Pascagempa, BPBD Sebut Kondisi Mentawai Aman

Ilustrasi
Ilustrasi (Liputan6.com/Sangaji)

PADANG, KLIKPOSITIF – Kepala Badan Penanggulangan Bencana Daerah (BPBD) Mentawai, Nurdin, menyebut kondisi Mentawai pascagempa 5,8 SR masih aman dan belum dilaporkan adanya kerusakan bangunan maupun korban jiwa.

“Guncangan gempa ini sangat kuat sekali dirasakan di wilayah Pagai Selatan. Tapi sebagian besar warga disana, baik di bagian barat maupun timur, itu telah direlokasi ke tempat ketinggian. Kalau mereka panik ada gempa , itu wajar karena sangat manusiawi. Tapi mereka tidak terlalu panik jika ada ancaman tsunami,” kata Nurdin, Rabu 24 Agustus 2016.

baca juga: Pakar Gempa Ingatkan Warga Terkait Gempa dan Tsunami yang Masih Mengancam Kota Padang

Nurdin melanjutkan, sebagian besar bangunan masyarakat di kawasan Pagai Selatan adalah bangunan semi permanen dan terbuat dari kayu, sehingga kecil kemungkinan guncangan gempa itu merusak bangunan tempat tinggal masyarakat.

Dari data Badan Meteorologi Klimatologi dan Geofisika (BMKG), gempa berkekuatan 5,8 SR terjadi di wilayah 24 kilometer barat daya pulau Pagai Utara, (atau di wilayah 155 kilometer barat daya Muko-muko Bengkulu seperti yang diberitakan sebelumnya), Rabu 24 Agustus 2016. Gempa ini terjadi sekitar pukul 20.48 WIB di lokasi 2.95 LS-100.07 BT. Gempa yang berkedalaman 21 kilometer tersebut tidak berpotensi tsunami.
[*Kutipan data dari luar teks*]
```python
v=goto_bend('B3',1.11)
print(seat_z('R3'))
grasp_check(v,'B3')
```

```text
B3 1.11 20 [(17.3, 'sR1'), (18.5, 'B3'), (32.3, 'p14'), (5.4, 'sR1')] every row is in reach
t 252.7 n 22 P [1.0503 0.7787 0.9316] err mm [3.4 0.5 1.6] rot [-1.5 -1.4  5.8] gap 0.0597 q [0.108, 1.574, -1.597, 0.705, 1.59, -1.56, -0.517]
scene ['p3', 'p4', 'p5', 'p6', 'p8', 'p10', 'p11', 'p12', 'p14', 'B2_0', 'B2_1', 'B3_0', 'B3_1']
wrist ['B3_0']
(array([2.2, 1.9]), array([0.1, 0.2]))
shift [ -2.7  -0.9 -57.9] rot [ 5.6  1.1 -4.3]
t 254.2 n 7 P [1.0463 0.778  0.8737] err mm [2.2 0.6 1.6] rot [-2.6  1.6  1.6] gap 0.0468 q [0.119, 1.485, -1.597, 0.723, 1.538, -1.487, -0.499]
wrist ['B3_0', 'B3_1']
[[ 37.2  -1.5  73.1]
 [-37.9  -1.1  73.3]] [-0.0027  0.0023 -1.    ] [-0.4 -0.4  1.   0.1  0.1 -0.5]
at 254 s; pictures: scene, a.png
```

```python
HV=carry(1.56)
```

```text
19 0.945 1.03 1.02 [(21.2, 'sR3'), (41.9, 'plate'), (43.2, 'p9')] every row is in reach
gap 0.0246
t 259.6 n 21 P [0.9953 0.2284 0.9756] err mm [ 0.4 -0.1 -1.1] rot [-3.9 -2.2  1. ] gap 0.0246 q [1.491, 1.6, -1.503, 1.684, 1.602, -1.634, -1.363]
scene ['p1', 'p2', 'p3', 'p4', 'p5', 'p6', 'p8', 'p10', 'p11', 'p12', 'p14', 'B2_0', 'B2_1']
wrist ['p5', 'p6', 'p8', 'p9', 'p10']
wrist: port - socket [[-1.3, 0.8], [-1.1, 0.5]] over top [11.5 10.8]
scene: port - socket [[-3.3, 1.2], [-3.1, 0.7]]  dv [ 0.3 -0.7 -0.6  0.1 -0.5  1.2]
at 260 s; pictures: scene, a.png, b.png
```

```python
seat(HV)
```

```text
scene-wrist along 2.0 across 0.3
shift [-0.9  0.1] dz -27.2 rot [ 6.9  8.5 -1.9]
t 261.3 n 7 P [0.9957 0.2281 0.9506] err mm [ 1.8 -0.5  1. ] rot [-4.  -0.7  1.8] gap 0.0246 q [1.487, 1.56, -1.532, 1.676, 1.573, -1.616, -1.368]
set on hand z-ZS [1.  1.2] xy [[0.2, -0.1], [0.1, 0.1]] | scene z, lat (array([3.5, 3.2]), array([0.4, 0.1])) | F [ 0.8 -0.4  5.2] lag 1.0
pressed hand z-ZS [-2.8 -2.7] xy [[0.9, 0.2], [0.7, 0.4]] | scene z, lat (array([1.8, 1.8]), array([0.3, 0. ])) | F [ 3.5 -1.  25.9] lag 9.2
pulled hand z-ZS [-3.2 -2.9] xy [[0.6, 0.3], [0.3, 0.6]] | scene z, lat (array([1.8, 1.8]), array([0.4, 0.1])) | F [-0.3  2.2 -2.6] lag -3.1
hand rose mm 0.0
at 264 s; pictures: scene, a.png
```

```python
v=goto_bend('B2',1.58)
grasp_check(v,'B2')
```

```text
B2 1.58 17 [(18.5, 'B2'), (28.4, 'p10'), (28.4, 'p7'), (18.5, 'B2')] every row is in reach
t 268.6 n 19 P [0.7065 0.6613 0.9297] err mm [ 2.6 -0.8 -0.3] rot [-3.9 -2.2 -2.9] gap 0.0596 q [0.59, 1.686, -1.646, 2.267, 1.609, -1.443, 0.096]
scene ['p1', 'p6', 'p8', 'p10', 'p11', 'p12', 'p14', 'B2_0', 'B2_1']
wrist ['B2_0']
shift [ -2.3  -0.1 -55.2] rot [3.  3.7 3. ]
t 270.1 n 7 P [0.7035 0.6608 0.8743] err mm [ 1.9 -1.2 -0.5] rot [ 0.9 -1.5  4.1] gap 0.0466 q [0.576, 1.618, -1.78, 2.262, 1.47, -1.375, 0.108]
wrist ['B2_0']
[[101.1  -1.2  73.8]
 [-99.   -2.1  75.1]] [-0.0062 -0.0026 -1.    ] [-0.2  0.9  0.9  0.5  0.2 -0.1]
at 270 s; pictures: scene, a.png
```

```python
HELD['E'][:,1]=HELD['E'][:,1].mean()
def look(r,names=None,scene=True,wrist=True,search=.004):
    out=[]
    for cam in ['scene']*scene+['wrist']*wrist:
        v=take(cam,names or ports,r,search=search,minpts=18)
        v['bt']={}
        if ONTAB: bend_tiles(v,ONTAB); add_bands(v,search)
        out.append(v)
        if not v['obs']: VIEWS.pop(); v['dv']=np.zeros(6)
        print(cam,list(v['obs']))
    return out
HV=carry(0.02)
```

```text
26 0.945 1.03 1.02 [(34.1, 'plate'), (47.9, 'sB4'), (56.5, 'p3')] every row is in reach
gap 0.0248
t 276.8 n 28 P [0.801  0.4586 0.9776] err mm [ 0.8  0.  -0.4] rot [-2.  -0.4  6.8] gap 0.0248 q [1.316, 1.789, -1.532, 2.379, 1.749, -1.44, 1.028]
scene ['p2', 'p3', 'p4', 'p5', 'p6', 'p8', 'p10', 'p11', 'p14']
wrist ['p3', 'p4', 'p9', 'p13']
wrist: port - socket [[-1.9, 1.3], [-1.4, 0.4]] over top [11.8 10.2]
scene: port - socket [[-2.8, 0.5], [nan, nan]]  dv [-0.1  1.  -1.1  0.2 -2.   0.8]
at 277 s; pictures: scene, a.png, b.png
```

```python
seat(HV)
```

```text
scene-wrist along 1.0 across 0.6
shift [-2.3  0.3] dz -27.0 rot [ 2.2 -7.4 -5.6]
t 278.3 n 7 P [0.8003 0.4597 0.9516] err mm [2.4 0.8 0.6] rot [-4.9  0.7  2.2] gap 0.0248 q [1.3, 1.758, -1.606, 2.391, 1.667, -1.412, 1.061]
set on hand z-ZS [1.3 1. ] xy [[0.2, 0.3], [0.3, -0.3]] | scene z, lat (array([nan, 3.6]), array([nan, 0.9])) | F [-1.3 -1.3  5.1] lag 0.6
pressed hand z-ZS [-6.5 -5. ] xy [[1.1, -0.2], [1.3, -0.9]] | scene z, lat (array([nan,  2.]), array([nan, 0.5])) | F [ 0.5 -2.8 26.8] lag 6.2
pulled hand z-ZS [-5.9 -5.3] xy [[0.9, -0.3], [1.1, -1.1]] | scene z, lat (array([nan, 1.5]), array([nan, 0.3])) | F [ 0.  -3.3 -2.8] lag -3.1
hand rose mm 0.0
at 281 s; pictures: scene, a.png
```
baca juga: 150 Rumah dan Infrastruktur Publik Rusak Akibat Gempa 6,1 SR di Maluku Tengah

Tak hanya dirasakan di kawasan Pagai, tapi BMKG menyebut gempa ini juga dirasakan warga di kawasan  Siberut dan Sikakap Mentawai, Kota Padang, Painan, dan Solok dengan skala intensitas II hingga III MMI.